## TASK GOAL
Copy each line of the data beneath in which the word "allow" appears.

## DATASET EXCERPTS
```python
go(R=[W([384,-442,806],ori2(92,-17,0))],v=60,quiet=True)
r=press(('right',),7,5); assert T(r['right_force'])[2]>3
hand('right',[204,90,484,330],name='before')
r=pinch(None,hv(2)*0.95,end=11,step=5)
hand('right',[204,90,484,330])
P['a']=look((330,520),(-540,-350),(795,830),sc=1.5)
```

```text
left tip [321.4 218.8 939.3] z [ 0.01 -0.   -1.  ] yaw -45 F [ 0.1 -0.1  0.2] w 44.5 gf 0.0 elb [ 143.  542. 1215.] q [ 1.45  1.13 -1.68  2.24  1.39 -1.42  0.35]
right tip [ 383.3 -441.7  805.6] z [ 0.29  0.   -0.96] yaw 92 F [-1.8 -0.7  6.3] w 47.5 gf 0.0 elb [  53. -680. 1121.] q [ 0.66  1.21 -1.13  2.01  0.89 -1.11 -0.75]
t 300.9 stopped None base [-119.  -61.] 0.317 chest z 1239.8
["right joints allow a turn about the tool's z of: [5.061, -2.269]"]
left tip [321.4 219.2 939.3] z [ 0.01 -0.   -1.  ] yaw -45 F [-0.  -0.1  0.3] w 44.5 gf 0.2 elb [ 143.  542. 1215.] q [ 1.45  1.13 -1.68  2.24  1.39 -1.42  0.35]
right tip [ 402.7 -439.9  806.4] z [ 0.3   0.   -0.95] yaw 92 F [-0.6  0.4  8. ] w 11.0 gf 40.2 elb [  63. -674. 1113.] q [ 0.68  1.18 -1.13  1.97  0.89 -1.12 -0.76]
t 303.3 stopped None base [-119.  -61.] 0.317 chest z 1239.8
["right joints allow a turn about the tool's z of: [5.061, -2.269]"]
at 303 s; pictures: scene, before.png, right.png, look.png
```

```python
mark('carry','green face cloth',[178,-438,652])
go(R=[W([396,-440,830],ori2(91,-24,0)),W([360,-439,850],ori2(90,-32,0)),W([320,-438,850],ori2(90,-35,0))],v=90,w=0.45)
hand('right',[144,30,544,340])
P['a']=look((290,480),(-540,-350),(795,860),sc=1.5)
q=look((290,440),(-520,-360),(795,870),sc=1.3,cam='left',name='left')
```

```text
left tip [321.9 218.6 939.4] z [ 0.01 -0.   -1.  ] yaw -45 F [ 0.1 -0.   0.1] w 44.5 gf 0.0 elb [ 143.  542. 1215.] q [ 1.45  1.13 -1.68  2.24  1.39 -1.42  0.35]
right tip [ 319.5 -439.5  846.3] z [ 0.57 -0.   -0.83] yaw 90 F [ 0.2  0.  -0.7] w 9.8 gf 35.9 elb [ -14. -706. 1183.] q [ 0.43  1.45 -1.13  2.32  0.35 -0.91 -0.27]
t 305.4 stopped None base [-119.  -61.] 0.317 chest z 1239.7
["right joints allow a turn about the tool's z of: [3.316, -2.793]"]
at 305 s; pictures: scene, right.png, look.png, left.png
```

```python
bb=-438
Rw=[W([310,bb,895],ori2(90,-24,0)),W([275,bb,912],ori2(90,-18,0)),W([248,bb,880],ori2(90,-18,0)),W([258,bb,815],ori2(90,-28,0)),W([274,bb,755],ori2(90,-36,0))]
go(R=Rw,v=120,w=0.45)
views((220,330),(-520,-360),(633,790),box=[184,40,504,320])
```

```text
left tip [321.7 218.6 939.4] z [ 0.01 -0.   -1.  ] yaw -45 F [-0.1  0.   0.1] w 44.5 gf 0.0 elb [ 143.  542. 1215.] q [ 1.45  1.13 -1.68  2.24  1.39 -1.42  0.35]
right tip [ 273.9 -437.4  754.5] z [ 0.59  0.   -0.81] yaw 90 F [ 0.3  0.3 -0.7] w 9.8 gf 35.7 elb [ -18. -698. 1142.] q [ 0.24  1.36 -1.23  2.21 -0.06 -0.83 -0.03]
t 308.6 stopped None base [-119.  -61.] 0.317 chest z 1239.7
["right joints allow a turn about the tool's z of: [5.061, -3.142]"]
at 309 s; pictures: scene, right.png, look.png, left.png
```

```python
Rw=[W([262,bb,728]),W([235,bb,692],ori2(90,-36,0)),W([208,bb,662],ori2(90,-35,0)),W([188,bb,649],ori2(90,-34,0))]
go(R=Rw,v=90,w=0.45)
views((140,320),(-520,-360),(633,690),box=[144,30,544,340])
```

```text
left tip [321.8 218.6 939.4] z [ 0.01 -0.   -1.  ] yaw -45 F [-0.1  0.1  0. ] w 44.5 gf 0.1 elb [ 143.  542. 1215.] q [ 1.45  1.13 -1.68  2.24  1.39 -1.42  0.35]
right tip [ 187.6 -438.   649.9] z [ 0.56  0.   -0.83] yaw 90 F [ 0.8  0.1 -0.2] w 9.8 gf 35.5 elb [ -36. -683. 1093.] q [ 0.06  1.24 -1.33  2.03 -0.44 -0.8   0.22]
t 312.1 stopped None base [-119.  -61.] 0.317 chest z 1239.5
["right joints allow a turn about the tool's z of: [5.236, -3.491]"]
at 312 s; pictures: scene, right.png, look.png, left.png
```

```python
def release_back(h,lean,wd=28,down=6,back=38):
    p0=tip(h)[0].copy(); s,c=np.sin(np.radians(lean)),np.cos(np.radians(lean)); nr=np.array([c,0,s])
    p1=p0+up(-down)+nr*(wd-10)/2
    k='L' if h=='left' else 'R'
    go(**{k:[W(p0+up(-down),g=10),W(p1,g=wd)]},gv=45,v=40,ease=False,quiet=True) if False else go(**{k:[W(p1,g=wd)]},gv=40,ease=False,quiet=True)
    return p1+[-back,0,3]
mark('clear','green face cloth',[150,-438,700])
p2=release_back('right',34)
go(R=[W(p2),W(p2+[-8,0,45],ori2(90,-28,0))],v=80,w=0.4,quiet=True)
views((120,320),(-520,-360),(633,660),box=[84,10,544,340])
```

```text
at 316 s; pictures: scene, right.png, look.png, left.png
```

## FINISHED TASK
["right joints allow a turn about the tool's z of: [5.061, -2.269]"]
["right joints allow a turn about the tool's z of: [5.061, -2.269]"]
["right joints allow a turn about the tool's z of: [3.316, -2.793]"]
["right joints allow a turn about the tool's z of: [5.061, -3.142]"]
["right joints allow a turn about the tool's z of: [5.236, -3.491]"]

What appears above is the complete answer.